Tl;dr: If starting out with a new project, it can pay off to fully embrace PostCSS. In existing workflows, SASS has no particular drawbacks and can easily be extended using PostCSS.
While toying around with PostCSS in early 2015, I never really saw the big advantages PostCSS gets me over SASS. I now took the time to revisit the ecosystem and possibilities around PostCSS. If you thinking about switching yourself, this post is for you.
Our old approach: SASS
We used SASS extensively for many years, but ran into problems when compilation times were becoming a serious issue. Libsass basically fixed this, as it replaced the painfully slow ruby sass compiler with a C++ implementation.
What we use SASS for currently:
- Imports for Modularization of our CSS Files (using SMACSS Architecture)
- Nesting of CSS Rules (which I couldn’t live without, seriously)
- Using Variables (All our internal SASS-Libraries depend on a common subset for easier adaptability)
- Building more flexible definitions using
- Defining mixins and helper functions
- Automated media-query grouping with breakpoint-sass
- Color transformations
Other tools we use in our CSS Buildstep:
- Autoprefixer was a welcome addition to our gulp-based workflow, because it allowed us to simply use the standard-compliant css definitions - vendor prefixes would get added automatically without having to use custom mixins (The compass framework provided those for example). What I didn’t know was, that autoprefixer in itself was already based on PostCSS.
- CSSNano to minify the CSS output. This has a lot of magic built in and since I ran into an issue where a z-index got minified to a lower value (which you can easily prevent) I am a bit cautious. You can’t argue with the enormous file size savings, though!
While we don’t experience any particular pain points in our current workflow there are a few areas that could be further automated. Lets see what PostCSS can do for us:
Our updated approach: PostCSS
PostCSS is described as a CSS postprocessor (while SASS and LESS are preprocessors) which means that it takes in a valid CSS stylesheet and performs various transformations on it. SASS in comparison takes in a special
*.scss file and outputs a CSS file.
PostCSS is organized in plugins (of which autoprefixer tends to be the most well-known) and can be extended easily.
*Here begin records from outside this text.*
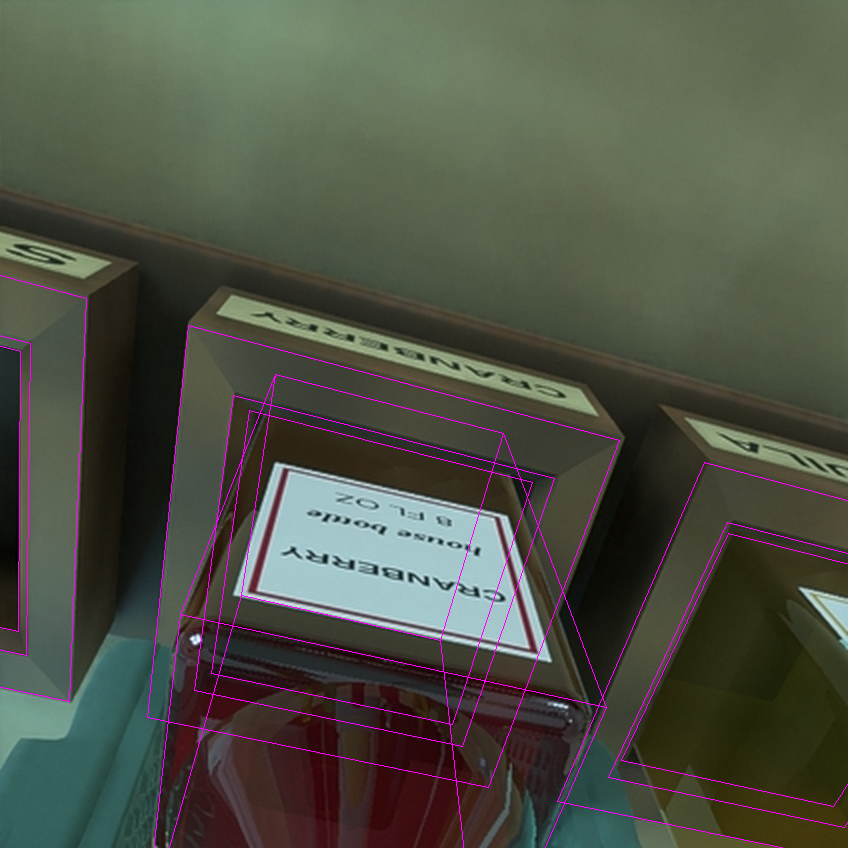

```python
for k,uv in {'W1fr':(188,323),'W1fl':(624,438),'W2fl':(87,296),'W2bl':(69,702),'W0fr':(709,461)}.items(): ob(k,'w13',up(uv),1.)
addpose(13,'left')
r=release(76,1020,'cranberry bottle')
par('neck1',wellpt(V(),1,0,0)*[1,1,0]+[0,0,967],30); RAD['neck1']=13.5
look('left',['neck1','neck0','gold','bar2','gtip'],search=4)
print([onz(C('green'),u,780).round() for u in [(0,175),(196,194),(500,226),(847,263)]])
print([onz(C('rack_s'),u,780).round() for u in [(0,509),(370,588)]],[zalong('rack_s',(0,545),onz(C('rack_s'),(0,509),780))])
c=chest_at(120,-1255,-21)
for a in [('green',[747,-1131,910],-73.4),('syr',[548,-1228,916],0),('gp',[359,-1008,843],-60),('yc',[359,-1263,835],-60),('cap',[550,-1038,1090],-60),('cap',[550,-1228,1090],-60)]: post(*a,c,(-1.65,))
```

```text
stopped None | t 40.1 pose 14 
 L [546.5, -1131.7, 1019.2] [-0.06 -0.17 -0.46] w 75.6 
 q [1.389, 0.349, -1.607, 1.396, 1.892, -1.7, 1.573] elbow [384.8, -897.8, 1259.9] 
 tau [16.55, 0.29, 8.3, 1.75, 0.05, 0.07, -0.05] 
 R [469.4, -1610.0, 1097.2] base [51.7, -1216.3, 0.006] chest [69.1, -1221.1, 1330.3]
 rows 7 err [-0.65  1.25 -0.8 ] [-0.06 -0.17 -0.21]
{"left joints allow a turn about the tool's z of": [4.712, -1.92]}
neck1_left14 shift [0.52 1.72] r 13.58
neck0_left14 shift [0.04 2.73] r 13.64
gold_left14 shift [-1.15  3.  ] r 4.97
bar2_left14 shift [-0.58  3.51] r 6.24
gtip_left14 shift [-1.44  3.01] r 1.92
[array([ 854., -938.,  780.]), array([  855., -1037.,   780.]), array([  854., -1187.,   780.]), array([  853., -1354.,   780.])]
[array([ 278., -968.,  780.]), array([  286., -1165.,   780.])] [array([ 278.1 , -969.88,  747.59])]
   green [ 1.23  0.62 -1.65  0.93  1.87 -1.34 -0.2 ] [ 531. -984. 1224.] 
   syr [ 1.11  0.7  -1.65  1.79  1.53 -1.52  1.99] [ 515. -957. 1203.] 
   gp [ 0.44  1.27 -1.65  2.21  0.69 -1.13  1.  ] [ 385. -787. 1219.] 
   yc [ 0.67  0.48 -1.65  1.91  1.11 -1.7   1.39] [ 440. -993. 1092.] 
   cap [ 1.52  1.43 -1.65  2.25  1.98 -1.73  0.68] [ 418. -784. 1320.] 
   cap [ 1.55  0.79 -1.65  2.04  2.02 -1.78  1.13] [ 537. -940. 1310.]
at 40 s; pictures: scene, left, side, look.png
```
A big part of the story is, that upcoming css specifications already address many problems that sass solves by introducing it’s own syntax, so why not write this next-level CSS directly and postprocess this into currently supported syntax?
Getting up to speed
To make PostCSS a viable replacement I first try to replicate the functionality I’ve come to depend on in SASS. When possible, I’ll try to replace SASS-specific with forward-facing syntax.
Imports and Nesting
Getting back a big part of the functionality of our SASS-based stack is just a matter of including the postcss-nested and postcss-easy-import plugins. This covers imports of partials (using a prefix, so they won’t get processed as an individual file) and using nesting in your style rules.
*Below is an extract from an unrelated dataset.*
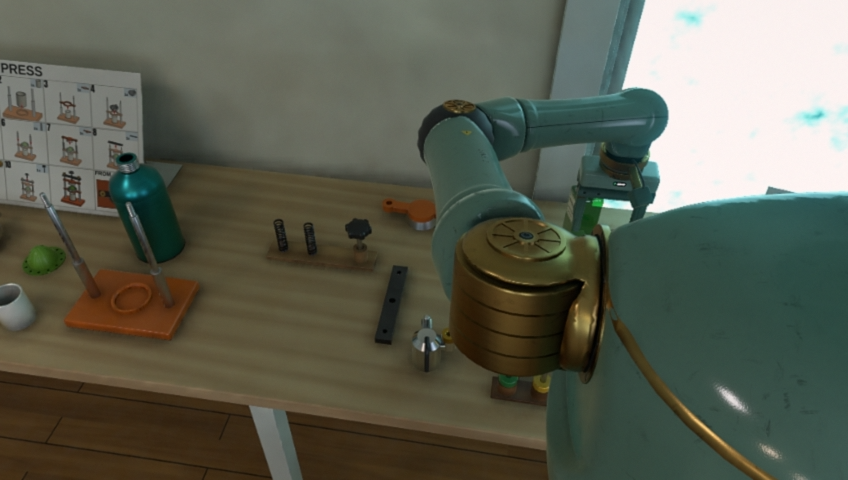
As a nice addition postcss-import (which postcss-easy-import uses) already has built in support for importing packages from npm’s “node_modules”-folder, which is extremely useful to avoid having to define those complex relative urls.
The syntax of the current specification for “custom properties” (Variables) in CSS is a bit different than in SASS, but as this is fairly stable updating your stylesheets in this manner should future-proof this for a later client-side implementation. The PostCSS plugin you are looking for is postcss-custom-properties. To my surprise custom properties are already well supported.
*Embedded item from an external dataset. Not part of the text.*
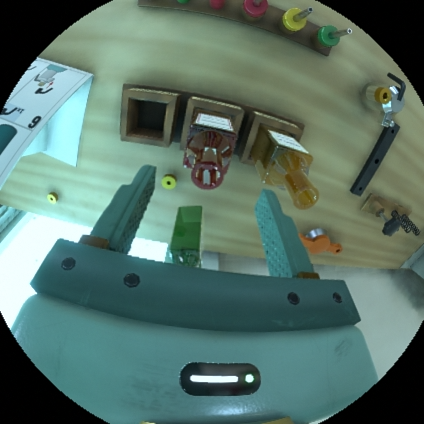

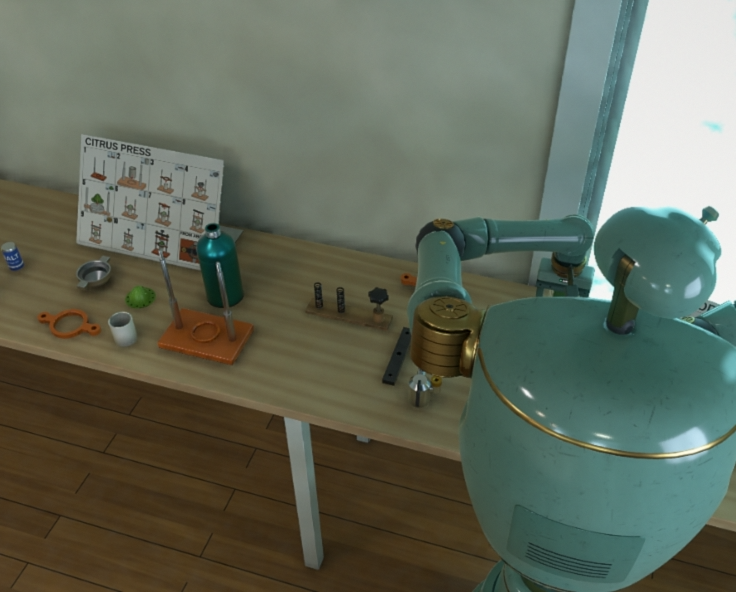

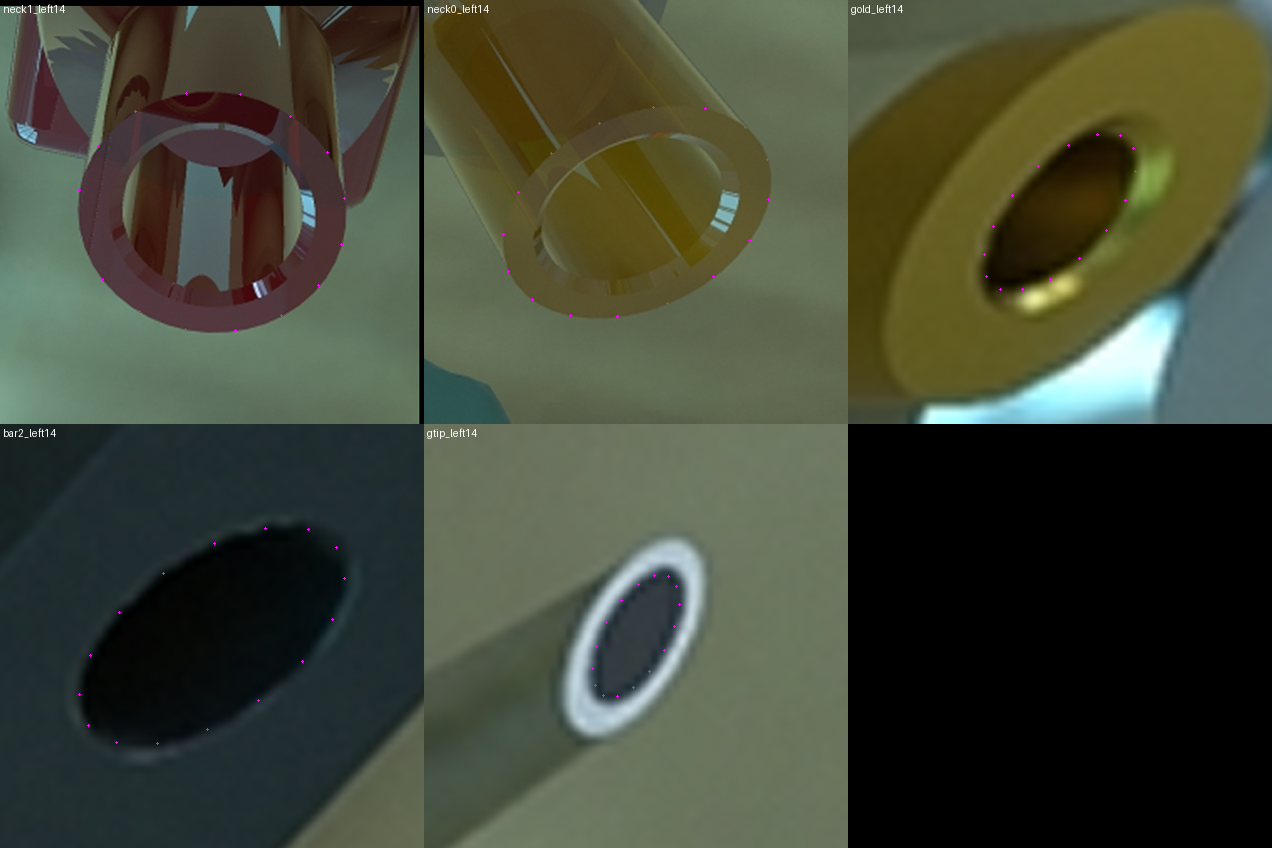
If you don’t want to deal with custom properties, you can always use postcss-simple-vars which basically gives you sass-like variables.
A pretty accurate equivalent to the sass
@extend function is the new
@apply syntax. While basically no browser other than chrome even has plans to implement this, is provides us with a syntax in the spirit of custom properties. The postcss-apply plugin works the magic here.
Since nesting media-queries in style rules is already covered by postcss-nested, the use of breakpoint-sass mainly covered grouping and provide variables with predefined breakpoint configurations. While grouping seems to be a job for a css minifier like cssnano, predefined breakpoints can be done with postcss-custom-media.
The color specification which is available through postcss-color-function provides a wide range of color transformation. Once again this means rewriting your sass syntax.
Better CSS with PostCSS
All the PostCSS plugins discussed up to this point mainly serve replicating the existing functionality already present in SASS. But what can we achieve with additional PostCSS plugins? Postcss.parts provides us with an unofficial catalogue with plugins for various tasks. Here are a few PostCSS plugins that I added to our build process:
- postcss-flexbugs-fixes: Since there still are a few really annoying inconsistencies, we use this plugin to provide IE11 with a few syntax specifics we would otherwise have to add manually.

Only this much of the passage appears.